13/アンドロイド(脚本)
〇飾りの多い玄関
コクノ「こんばんは。どちら様ですか?」
七月九日、夜の十一時前。
結局僕は考えることを放棄したまま、久野の家の玄関の前に辿り着いてしまっていた。
チャイムを押すと扉がゆっくりと開き、中から真っ白なワンピースを着た小さな女の子が出てきた。
「どうも・・・・・・、あの、久野さんと同じクラスの、虎丸と言います」
「学校のプリントを、届けに来ました」
コクノ「まあ! あなたがコハクお兄ちゃんなのね?」
コクノ「やっと会えたわ!」
「え、あ、どうも・・・・・・」
コクノ「私の名前はコクノ!」
コクノ「お姉ちゃんが、いつもお世話になってます!」
彼女はコクノと名乗ると、丁寧にぺこりとお辞儀をした。
久野に妹がいたとは知らなかった。
家が隣とはいえ、何だかんだで久野の家に来るのはこれが初めてかもしれない。
「いえ、その、こちらこそ」
「・・・・・・あの、久野さんの調子はいかがですか?」
コクノ「お陰様で、もう大丈夫よ!」
「ああ、それは良かった」
コクノ「あ、そうだわ! 届けてもらったお礼に、中でお茶でもいかがかしら?」
コクノ「お姉ちゃんのことなら、実際に見てもらう方が早いもの!」
・・・・・・いや、今日はもう、久野の家に初めて来れただけで充分だろう。
今日はもう既に疲れたし眠い。
久野の前であまり疲れた顔は見せたくないし、無理もしたくない。
「・・・・・・ああ、いえ、お気持ちだけで」
「夜も遅いですし、僕はこれで・・・・・・」
コクノ「あ、でも・・・・・・」
プリントを渡そうとした途端、コクノの目がわかりやすく潤んでいった。
「・・・・・・待って、泣かないで!」
「わかった、お邪魔するから!」
人の涙が苦手な僕は、慌てて家の中に入る。
コクノ「ありがとお兄ちゃん!」
コクノ「コハクが戻ったわ、お姉ちゃん!」
笑顔を取り戻したコクノは、家の奥にいるであろう久野に呼びかけた。
戻ったという言い回しに妙な違和感を覚えたが、その疑念は、奥の部屋から出てきた久野の格好の衝撃で、眠気と共に吹き飛んだ。
「え・・・・・・久野?」
そこにいる久野は、何も身に着けていなかった。
久野フミカ「サンキュー、コハク・・・・・・。今日はもう休んでいいよ」
「え、いや、え?」
久野はそのままサンダルを履いて、僕の手にあったプリントを取ってから玄関の鍵をかけた。

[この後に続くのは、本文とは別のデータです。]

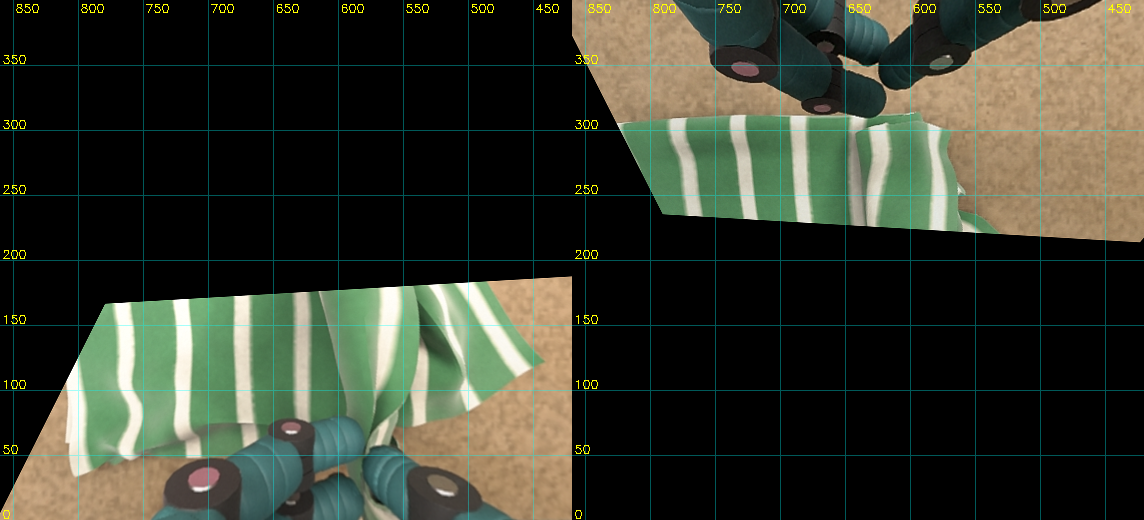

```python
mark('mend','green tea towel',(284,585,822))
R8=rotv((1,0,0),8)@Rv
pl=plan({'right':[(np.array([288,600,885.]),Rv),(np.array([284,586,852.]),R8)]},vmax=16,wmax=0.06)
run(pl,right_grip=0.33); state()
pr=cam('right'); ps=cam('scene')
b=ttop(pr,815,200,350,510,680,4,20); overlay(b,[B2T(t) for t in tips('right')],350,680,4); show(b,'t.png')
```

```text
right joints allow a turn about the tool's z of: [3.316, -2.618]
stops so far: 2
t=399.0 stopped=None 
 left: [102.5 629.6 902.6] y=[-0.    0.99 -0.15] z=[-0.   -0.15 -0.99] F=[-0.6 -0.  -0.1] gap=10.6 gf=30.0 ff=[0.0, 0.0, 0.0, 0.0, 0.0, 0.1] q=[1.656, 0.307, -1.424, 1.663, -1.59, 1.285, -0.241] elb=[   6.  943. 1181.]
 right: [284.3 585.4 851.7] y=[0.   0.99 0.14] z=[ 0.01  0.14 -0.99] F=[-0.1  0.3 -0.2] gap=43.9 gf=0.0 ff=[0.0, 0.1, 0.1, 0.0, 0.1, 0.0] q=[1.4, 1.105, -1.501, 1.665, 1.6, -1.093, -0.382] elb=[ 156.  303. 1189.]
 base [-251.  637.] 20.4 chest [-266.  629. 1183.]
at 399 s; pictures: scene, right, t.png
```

混乱する僕を見て、近づいてきたコクノがこてんと首をかしげる。
コクノ「どうしたの? お姉ちゃんはいつも、家では服を着てないでしょ?」
「いや、そんなこと知らないし、それに僕がいるんだけど」
コクノ「それが?」
「ええ・・・・・・、恥ずかしい、とかは?」
久野がプリントを見ながら、興味無さそうに答えた。
久野フミカ「アンドロイドに見られても仕方ないし」
久野フミカ「ていうか、今更どうしたの? もしかして、故障とかしてないよね?」
「・・・・・・アンドロイド?」
その途端、自分の体温が急激に下がっていくのを感じた。
血の気が引く、というよりはまるで、血の通っていない、別の何かになっていくような感覚。
そして視界に映る自分の両手、その色と光沢は人間のものではなく、真っ白なプラスチックそのものになっていた。
久野フミカ「今日はちょっと使いすぎたかな?」
久野フミカ「じゃあコハク、おやすみ」
〇黒背景
久野の一言で、僕は一瞬で意識を失った。
いや、正確には、登録された音声を認識したことにより、強制的に僕の身体がシャットダウンした、ということなのだろう。